Учитель попробовал было сказать еще что-то в назидание нам обоим, но запнулся и замолчал. Как видно, ему самому уже надоело ругаться, и он примирительно проворчал:
— Ну-ну, вот ведь сорванец… Ладно уж, идите в класс.
На перемене все ребята жали Калчо руку. Только я, едва прозвенел звонок, опрометью вылетел во двор. На душе кошки скребли, и было отчаянно стыдно смотреть Калчо в глаза. С того дня нас стало семеро… А на дереве я вырезал еще одно имя — Калчо.
II
Сегодня нам не терпится поскорее оказаться в классе. Школьный двор гудит, как растревоженный улей. Девчонки взвизгивают, будто их щекочут. Всем весело! А почему — скажу позже.
У входа в школу пытаемся построиться, как положено, в один ряд, да только это пустая затея: Васе что-то насвистывает и скачет на одной ноге; Танас осколком зеркала пускает солнечных зайчиков, норовя ослепить девчонок; Митре, вооружившись хворостиной, сбивает шапки со стоящих впереди ребят; Калчо сидит на пороге, роется в портфеле, и физиономия у него такая, как будто он что-то потерял, — словом, каждый развлекается кто во что горазд.
Наконец появляется сторож дядя Петре и носком опинка[1] отстраняет Калчо, загородившего проход; отпирает дверь, но впускать нас не спешит. Для пущей важности сторож постукивает себя по ноге коротким прутиком — похоже, ему очень хочется пересчитать нас по головам. Обтекая его сбоку, тонкой струйкой просачиваемся в школу. В нос ударяет привычный запах яичницы — это из квартиры учителя. Он живет со своей женой тетей Анджей здесь же, в левом крыле школьного здания. Дверь в квартиру чуть-чуть приоткрыта, и в щелочку видно, как, опершись головой на руки, у стола сидит тетя Анджа.

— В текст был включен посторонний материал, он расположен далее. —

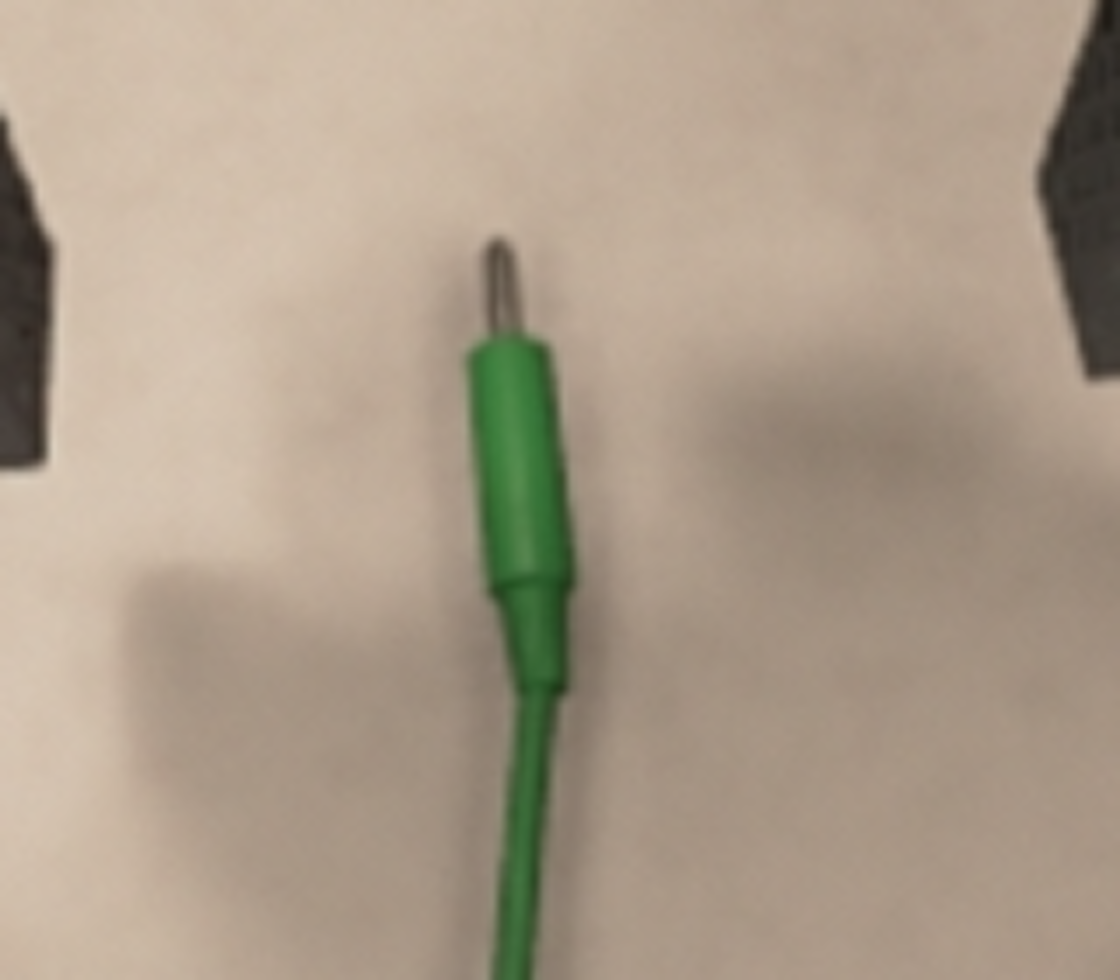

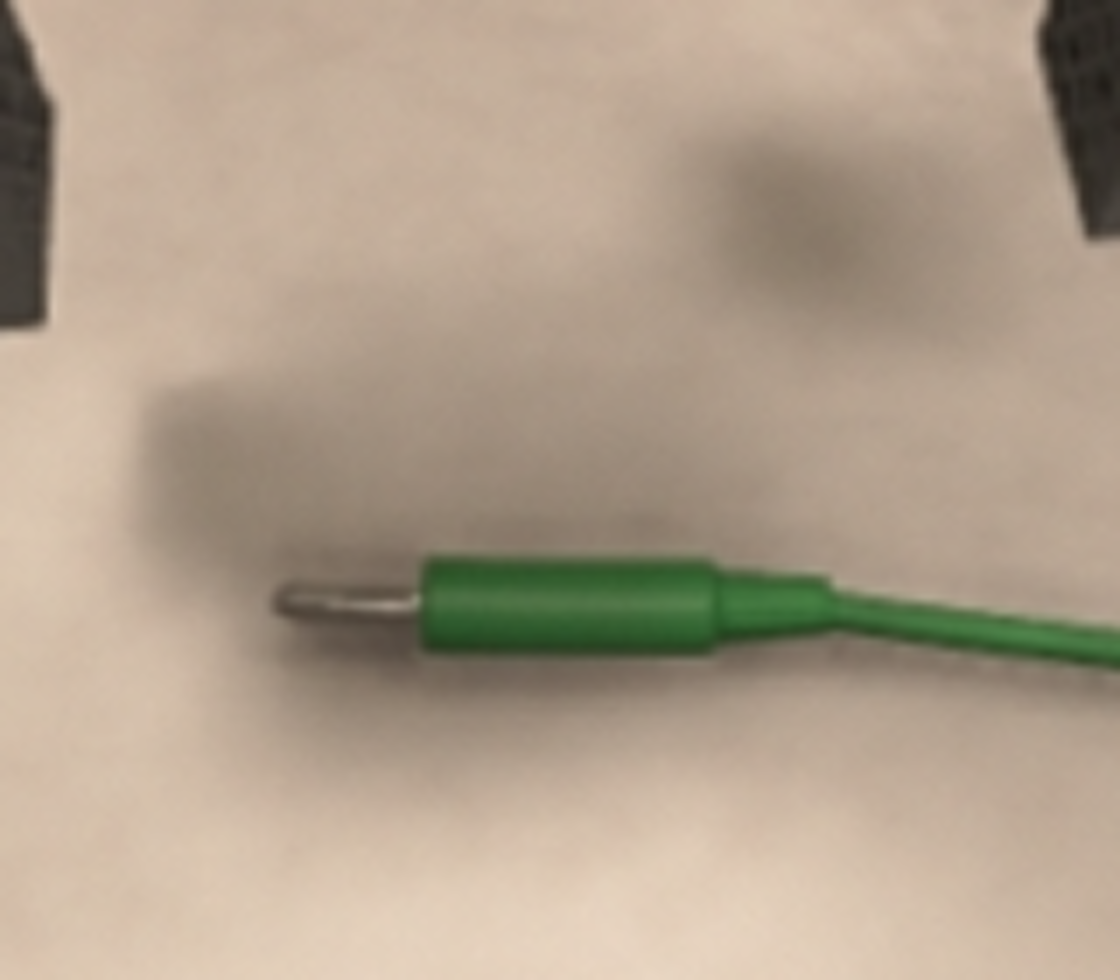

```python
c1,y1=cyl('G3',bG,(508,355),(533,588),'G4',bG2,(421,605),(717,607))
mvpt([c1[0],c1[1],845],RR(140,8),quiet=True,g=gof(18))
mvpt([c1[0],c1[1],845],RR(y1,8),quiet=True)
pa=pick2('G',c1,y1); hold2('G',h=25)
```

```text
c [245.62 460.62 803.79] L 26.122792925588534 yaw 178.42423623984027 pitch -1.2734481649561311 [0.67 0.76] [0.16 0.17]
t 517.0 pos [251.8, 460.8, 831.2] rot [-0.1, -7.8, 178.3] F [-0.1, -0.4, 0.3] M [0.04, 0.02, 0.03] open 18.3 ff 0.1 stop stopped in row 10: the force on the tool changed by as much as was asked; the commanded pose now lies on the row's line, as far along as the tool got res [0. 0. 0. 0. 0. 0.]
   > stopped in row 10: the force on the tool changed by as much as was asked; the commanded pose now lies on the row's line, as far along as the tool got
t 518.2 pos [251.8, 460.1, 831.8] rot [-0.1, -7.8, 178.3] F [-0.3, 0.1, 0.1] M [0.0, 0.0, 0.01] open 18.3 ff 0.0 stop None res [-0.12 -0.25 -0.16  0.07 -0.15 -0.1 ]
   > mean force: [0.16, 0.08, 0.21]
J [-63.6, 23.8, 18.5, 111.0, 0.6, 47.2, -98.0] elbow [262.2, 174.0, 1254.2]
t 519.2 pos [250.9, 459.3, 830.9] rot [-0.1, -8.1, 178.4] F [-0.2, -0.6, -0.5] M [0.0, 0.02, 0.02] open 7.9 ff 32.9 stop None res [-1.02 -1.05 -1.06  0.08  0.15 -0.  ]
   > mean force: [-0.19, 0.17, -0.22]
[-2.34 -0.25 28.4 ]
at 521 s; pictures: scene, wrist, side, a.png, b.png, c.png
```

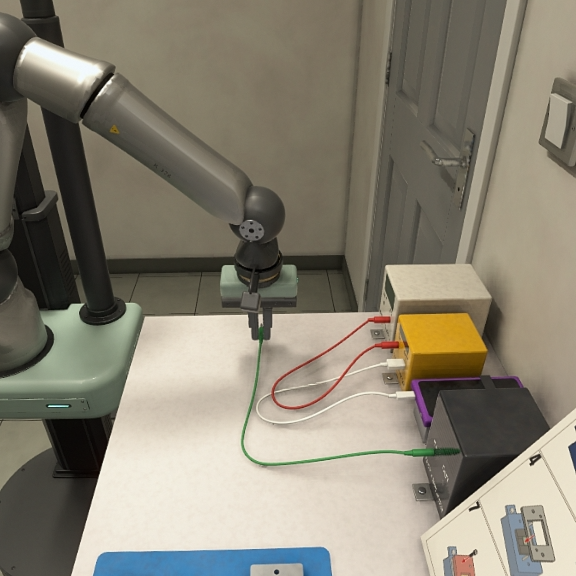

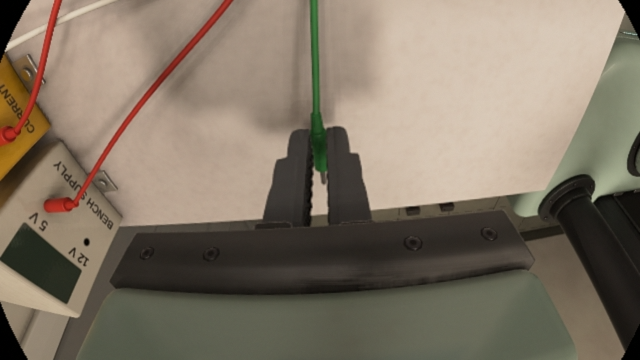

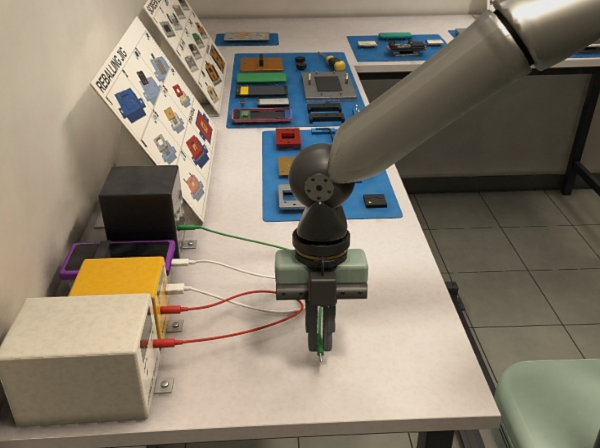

Со стороны может показаться, что у тети Анджи не жизнь, а малина: ни тебе забот никаких, ни хлопот. Особенно когда выдаются такие вот погожие, солнечные денечки, как сегодня. Не успеет учитель войти в класс, смотришь, а тетя Анджа уж во дворе. Сядет под сливовое дерево и плетет себе кружевные салфеточки, которым конца-краю не видно. Ручаюсь, не было среди нас никого, кто бы не любил тетю Анджу, мы все в ней души не чаяли. Еще не отзвенит звонок, выбегаем из школы и прямо к ней. О девчонках я уж и не говорю — облепят ее со всех сторон и давай тараторить: «Тетя Анджа, тетя Анджа…»
Правда, время от времени она перестает быть для нас тетей Анджей. Случается это раза два в месяц, когда учителя вызывают в город по школьным делам. Вот уж когда мы веселимся на полную катушку! Да может ли быть иначе, ежели учительницей в такие дни становится наша тетя Анджа? Дверь в классе открывается, и в нее бочком, чтобы не застрять в проеме, входит тетя Анджа — вернее, учительница. Мы по привычке срываемся с мест и гурьбой несемся в другую комнату за стулом, потому что тот, на котором сидит учитель, слишком мал для нее, да к тому ж еще и шатается. Отерев маленьким кружевным платочком пот со лба, учительница обычно спрашивает:
— Ну и чем мы сегодня займемся? Класс бурлит и клокочет:
— Хотим петь! Давайте рисовать! Пожалуйста, расскажите сказку! Будем считать!
— Тогда приступим. Да тише вы, совсем оглушили!
И мы приступаем. По правую руку от меня Васе мастерит хитроумную брызгалку. Интересно, чья шея первой пострадает от этой штуковины? За спиной что-то вырезают из жестянки — скрип и скрежет, аж мурашки по коже бегут. Единственное спасение — развернуться и показать кулак. Что я и делаю. Коле пересел вперед и что-то жует. По тому, как у меня сводит челюсти, нетрудно догадаться, что это сливы. Я разглядываю свой рисунок и сокрушенно вздыхаю: хоть прямо на него смотри, хоть сбоку, хоть зажмурься на один глаз — результат один. Не похожа учительница на себя, и все тут. Особенно нос. На что угодно готов поспорить, такой нос ни одному художнику не осилить: длинный, остренький, а кончик этак кверху вздернут. Но делать нечего, до звонка еще далеко, и я снова погружаюсь в муки творчества.